Category: potensi,usulan, Tags: | posted by:massito


4 Responses to “Mencari Celah mengembangkan potensi.”

  1. Cara paling mudah dan dihalalkan untuk hal ini adalah MENCONTEK !! , ya.., mencontek daerah dengan demografi dan topografi yang sama tapi lebih maju, bagaimana cara mereka bisa maju.

    Selama ini masih jarang terlihat ada rombongan warga desa yang studi banding ke wilayah lain yang daerahnya jauh lebih maju. bila rombongan terlalu besar biayanya, cukuplah perwakilan yang BISA menceritakan dengan detil dan bisa memotivasi warga desa.

    semua berawal dari desa, bila ada desa yang sudah maju maka tetangga tetangga desa nya bisa mengikuti.memang berat menjadi pemula, tapi semua bergantung pada semangat kita untuk berubah

  2. Adi degreen says:

    Saya melihat dikampung saya banyak lahan / tepi jalan di sawah nganggur. Padahal bisa ditanami pohon pelindung / pohon buah. Saya juga melihat ketika selesai panen sawah kering dibiarkan saja, padahal bisa ditanami palawija seperti, timun, jagung, semangka, cabe dll. Lalu banyak perantau yang belum dimanfaatkan partisipasinya ( donatur ) . Padahal jumlah perantau di Jabodetabek DLL sangat banyak. Sayang banyak potensi yang belum dimaksimalkan.
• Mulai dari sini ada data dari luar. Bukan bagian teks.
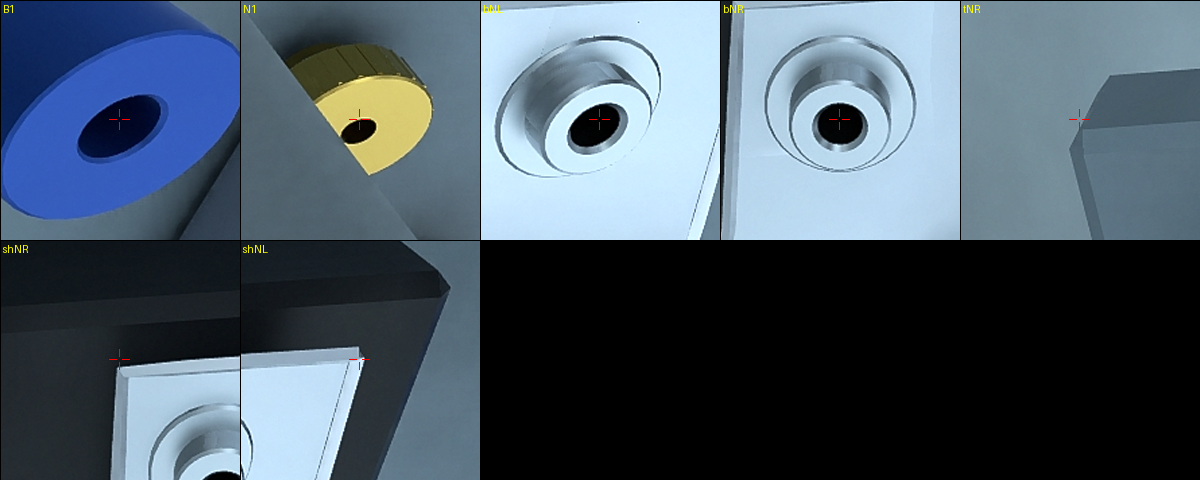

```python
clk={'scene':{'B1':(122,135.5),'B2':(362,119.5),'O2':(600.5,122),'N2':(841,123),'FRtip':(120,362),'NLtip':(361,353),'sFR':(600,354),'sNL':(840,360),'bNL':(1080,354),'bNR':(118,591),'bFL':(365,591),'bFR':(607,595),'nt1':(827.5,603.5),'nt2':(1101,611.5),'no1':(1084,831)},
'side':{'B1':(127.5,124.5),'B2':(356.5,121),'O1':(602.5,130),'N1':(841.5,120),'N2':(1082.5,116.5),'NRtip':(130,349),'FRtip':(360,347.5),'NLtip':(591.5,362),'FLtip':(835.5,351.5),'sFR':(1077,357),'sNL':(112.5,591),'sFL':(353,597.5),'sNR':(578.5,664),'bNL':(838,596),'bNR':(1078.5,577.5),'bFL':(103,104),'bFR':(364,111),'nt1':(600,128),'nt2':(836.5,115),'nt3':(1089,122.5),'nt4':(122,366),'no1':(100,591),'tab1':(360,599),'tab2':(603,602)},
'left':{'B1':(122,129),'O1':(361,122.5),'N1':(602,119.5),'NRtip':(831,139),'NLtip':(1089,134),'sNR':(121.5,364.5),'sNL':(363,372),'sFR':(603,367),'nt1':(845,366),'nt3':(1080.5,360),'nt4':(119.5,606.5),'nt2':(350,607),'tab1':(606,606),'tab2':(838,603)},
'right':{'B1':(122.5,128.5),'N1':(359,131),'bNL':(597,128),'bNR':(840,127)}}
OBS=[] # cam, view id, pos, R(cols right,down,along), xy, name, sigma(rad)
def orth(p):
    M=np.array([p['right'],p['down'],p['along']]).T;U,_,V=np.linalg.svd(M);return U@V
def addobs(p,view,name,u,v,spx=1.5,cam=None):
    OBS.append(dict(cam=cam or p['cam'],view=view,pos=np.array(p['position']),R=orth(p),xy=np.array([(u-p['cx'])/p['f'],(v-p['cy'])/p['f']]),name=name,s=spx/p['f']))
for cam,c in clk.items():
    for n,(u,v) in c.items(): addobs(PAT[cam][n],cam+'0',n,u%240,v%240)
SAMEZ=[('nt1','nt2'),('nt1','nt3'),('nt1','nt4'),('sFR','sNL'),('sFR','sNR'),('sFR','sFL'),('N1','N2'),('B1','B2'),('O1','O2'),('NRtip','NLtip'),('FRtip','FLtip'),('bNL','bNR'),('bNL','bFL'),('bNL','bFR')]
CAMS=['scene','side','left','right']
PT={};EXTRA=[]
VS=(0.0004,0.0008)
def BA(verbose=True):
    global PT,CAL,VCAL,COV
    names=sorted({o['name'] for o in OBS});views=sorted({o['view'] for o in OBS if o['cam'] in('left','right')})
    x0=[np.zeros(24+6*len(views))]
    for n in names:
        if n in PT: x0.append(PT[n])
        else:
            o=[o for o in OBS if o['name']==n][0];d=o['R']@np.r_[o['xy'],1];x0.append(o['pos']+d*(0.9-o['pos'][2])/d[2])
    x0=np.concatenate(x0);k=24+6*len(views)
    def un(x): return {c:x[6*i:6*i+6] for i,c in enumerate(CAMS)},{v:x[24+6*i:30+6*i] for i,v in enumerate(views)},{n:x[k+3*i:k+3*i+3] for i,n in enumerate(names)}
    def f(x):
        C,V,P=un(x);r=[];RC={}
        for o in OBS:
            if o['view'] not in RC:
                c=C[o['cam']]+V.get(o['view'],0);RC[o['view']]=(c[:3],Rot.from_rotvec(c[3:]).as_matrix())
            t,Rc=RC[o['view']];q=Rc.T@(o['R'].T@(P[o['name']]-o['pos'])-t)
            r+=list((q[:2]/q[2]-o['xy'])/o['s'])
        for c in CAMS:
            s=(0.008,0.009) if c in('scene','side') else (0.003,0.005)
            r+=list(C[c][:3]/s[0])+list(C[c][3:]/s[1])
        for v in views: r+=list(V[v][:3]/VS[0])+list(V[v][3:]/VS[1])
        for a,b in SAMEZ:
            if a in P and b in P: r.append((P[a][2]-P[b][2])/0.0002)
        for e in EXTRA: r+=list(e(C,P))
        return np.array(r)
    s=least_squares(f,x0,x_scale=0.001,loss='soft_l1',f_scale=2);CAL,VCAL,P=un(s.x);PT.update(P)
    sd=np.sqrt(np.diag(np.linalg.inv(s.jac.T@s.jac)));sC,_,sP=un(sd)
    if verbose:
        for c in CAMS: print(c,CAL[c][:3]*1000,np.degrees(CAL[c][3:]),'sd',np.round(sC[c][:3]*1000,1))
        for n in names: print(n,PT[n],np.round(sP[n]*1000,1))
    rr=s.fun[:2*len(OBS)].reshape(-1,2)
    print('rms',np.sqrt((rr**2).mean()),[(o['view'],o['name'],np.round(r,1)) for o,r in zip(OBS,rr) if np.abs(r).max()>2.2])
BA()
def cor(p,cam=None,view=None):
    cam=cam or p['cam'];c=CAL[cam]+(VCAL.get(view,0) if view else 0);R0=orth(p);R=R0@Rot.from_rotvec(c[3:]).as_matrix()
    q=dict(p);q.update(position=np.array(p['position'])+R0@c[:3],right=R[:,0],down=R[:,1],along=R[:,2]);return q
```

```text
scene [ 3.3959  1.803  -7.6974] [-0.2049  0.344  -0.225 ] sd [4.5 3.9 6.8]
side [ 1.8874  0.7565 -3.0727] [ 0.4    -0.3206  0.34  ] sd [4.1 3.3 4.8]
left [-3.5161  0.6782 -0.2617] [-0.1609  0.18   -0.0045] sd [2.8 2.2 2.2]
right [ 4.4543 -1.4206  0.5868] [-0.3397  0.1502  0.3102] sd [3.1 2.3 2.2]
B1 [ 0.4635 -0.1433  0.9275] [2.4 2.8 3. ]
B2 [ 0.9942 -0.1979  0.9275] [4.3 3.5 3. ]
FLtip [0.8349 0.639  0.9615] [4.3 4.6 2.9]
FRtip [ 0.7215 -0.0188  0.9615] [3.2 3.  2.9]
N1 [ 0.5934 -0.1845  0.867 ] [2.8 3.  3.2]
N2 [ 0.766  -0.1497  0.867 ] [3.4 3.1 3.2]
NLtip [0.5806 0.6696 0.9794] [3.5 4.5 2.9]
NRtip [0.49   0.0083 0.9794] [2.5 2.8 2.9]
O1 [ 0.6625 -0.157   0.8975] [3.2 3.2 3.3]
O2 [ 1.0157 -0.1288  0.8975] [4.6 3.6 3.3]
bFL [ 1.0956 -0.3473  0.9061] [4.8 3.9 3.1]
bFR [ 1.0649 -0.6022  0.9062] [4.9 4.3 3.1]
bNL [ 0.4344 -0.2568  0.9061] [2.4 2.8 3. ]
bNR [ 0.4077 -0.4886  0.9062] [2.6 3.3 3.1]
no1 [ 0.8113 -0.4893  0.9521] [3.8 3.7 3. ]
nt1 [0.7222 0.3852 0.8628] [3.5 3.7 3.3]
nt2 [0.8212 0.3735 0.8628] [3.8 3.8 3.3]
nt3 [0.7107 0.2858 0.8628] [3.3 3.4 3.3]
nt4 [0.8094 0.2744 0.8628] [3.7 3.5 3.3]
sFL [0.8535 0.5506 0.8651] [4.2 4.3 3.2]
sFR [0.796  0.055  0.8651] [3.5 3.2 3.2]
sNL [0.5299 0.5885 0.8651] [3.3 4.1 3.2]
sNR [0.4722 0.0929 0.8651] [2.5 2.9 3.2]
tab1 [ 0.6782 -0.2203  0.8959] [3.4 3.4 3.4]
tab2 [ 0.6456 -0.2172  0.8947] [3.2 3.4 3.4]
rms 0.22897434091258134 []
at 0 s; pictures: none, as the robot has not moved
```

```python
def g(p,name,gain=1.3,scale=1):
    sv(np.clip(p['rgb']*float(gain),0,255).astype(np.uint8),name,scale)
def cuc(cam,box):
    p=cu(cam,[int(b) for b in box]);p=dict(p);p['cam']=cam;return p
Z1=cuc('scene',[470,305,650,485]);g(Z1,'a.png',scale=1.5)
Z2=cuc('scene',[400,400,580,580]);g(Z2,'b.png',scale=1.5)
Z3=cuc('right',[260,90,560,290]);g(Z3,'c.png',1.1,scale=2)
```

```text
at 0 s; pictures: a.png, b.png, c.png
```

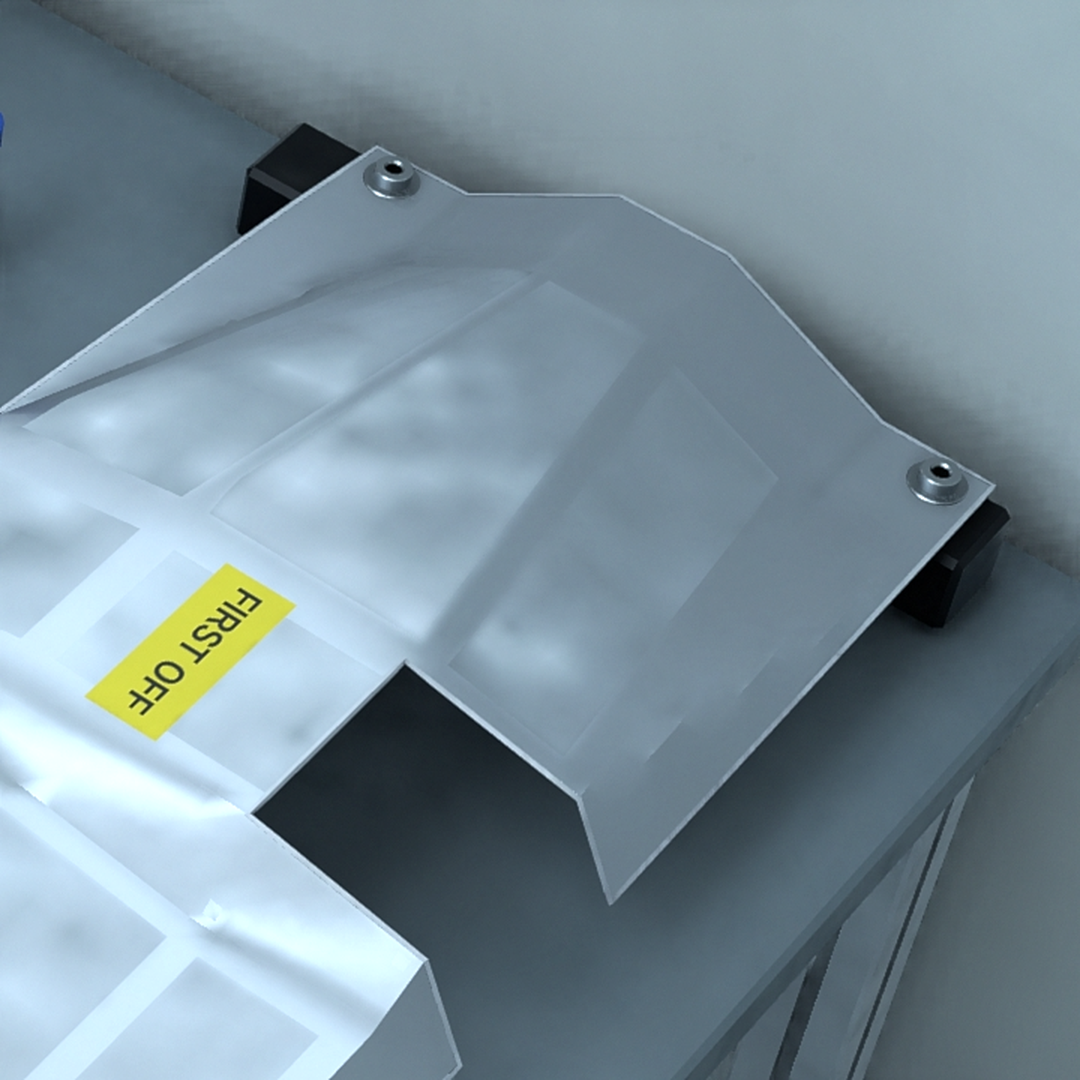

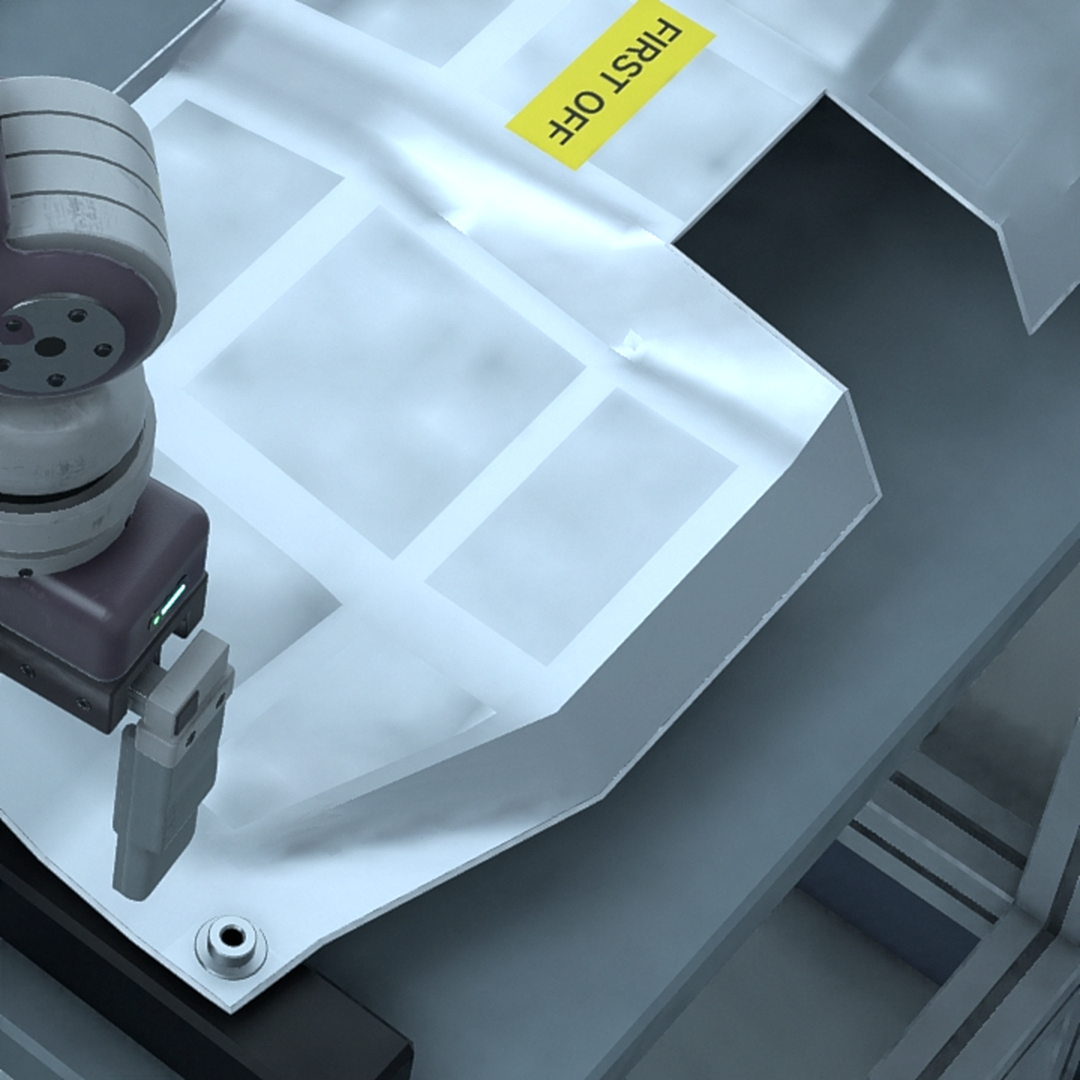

  3. memang ada perbedaan karakter mendasar antara petani padi dan petani hortikultura mas, petani padi hanya di sawah saat masa pengolahan tanah, sampe masa tanam selesai, setelah itu padi bisa dibiarkan sampai panen, jadi ada masa menganggur saat menunggu masa panen, sebagian petani beralih menjadi pedagang musiman atau buruh musiman di kota pada masa menganggur ini

    untuk petani hortikultura, mereka harus selalu ke sawah TIAP HARI sampai panen, karena kalo digantikan tenaga buruh biaya nya sangat mahal, harus lebih perhatian pada tanamannya karena lebih rawan serangan hama, modal lebih tinggi sehingga menggadai sertifikat ke bank untuk modal adalah kebiasaan, dan siap menanggung berbagai resiko seperti gagal panen maupun anjloknya harga hortikultura yang memang fluktuatif

    untuk lahan kering memang sebenarnya bisa dikerjakan, untuk penanaman pohon keras butuh waktu tahunan untuk memetik hasil, jadi harus sabar

    Potensi yang masih terbuka adalah tenaga yang menganggur saat menunggu masa panen, bila ada yang bisa dikerjakan, itu bisa menambah keterampilan, dan bila sudah saatnya bisa diarahkan menjadi produksi yang siap dipasarkan

  4. pursito says:

    Terima kasih Mas Indra dan Mas Adi telah memberi masukkan bagi siapa saja yang membaca tulisan ini, memang tidak mudah merubah kebiasaan yang sudah turun menurun, seperti yang ditulis mas Indra perlu adanya studi banding ke daerah lain, saya setuju.
    Selain itu perlu juga ada niatan untuk berubah dari masyarakat desa, ada sudah ada kemauan pasti ada jalan.

Komentar dengan Facebook

Leave a Comment

 

Related Post

Wisata Purworejo, Curug Silangit Curug 3 Tingkat

18 - Apr - 2009 | budiqof | 20 Comments »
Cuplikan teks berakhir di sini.